Quando Aquiles alcança o ponto A, de onde saiu a tartaruga, ela já está à frente, no ponto B. E quando ele chega ao ponto B, a tartaruga já se encontra no ponto C. Ao Aquiles alcançar o ponto C, ela já está em D, e assim sucessivamente. Dessa forma, o guerreiro nunca conseguiria ultrapassar a tartaruga. Matematicamente, seria como pensar em um limite: o limite da expressão teria o espaço entre os dois corredores tendendo a zero – e isso significa dizer que a expressão se aproximaria cada vez mais do número 0, sem nunca alcançá-lo.

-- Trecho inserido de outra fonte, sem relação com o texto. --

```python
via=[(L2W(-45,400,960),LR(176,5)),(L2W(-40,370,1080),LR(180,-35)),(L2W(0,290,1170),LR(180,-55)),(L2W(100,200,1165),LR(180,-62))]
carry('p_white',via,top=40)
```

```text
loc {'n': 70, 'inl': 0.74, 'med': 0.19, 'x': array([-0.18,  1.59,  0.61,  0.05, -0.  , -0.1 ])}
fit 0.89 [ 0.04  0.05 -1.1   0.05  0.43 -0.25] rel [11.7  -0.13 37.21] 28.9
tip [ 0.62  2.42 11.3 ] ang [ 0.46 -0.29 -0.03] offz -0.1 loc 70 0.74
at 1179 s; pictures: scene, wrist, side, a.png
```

Um dos problemas é que Zeno desconsiderou a variável do tempo. O paradoxo supõe que a soma de infinitos intervalos de tempo é infinita, mas a soma dos infinitos intervalos de tempo que Aquiles gasta para se aproximar da tartaruga, na verdade, converge para um valor finito. Então o herói só não conseguiria alcançar a tartaruga em um intervalo de tempo específico. Apesar das incoerências, o paradoxo foi importante para pensarmos os infinitos, a noção de referencial e movimento.
5. Paradoxo do enforcamento inesperado
Um juiz decreta a sentença de um homem condenado, e conta para o prisioneiro que ele vai ser enforcado na próxima semana, entre segunda e sexta-feira, em um dia inesperado, ao meio-dia. O homem entende a sentença de tal forma que fica aliviado, certo de que não vai ser executado.

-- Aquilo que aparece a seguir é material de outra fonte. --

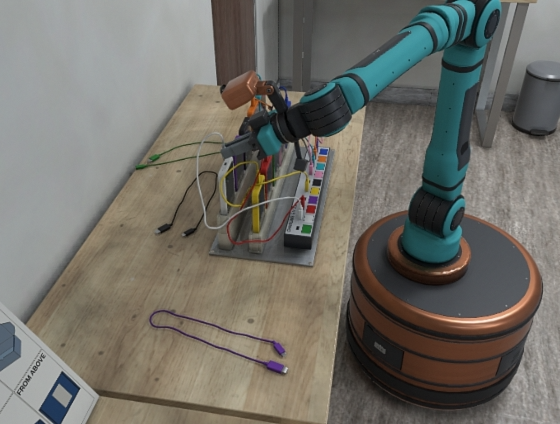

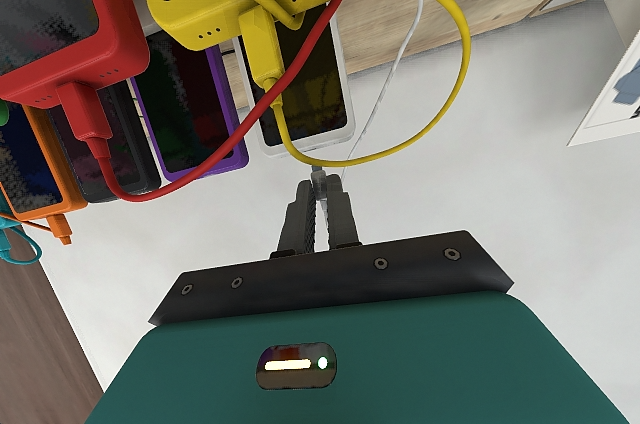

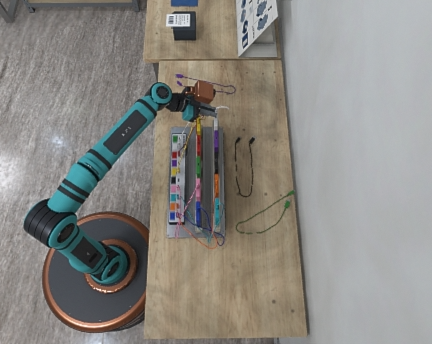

O raciocínio dele é o seguinte: quando chegar a quinta a noite e ainda não houver ocorrido a execução, ele irá saber que esta não pode mais acontecer na sexta, já que isso seria esperado, o que contradiz a sentença – que deixou claro que ele seria enforcado em um dia inesperado. Então, se chegada a quarta-feira e a execução não houver acontecido, a mesma não poderá ser na quinta, pelo mesmo motivo apresentado antes. E assim por diante, não poderá ocorrer na quarta, na terça e nem na segunda. Mas na quarta-feira o prisioneiro é enforcado, uma vez que a lógica desenvolvida por ele tornou a sua execução inesperada.
Os lógicos entendem que o problema do paradoxo está em sua natureza de autorreferência e na sentença contraditória do juiz que, ao estipular um tempo determinado (meio-dia) e contado (uma semana) para o enforcamento, não poderia também falar em inesperado. Para a epistemologia, o paradoxo pode também ser um problema associado ao conhecimento – o que sabemos e o que esperamos entra em jogo.
Bônus: Paradoxo do avô
Um viajante no tempo volta ao passado para um momento em que seus avós ainda não se conheciam, mata seu avô e, como consequência, impede o próprio nascimento. O problema é que, sem ter nascido, o viajante não pode voltar no tempo para matar seu avô, o que significa que ele nasceu.
Nem da lógica e nem da matemática, essa é a descrição do Paradoxo do avô, que foi proposto pela primeira vez pelo escritor de ficção científica René Barjavel, em sua obra Le Voyageur imprudent, de 1943. O autor provou que qualquer um pode desenvolver um paradoxo, e que um paradoxo é um olhar crítico sobre como se vê e como se organiza o mundo.
A natureza contraditória do Paradoxo do avô, que mostra a impossibilidade dos eventos ocorrerem como descritos, está associada a uma visão de como é a ligação entre passado e futuro. Em diferentes cenários, com diferentes perspectivas sobre a estrutura temporal, o paradoxo não faria sentido. Por exemplo, a partir da noção de que o passado é imutável, seria impossível matar o avô. Também podemos pensar que a viagem no tempo cria ou se associa a uma linha do tempo alternativa, em um universo paralelo, em que, ao matar o avô, aquele que seria o viajante não chega a nascer.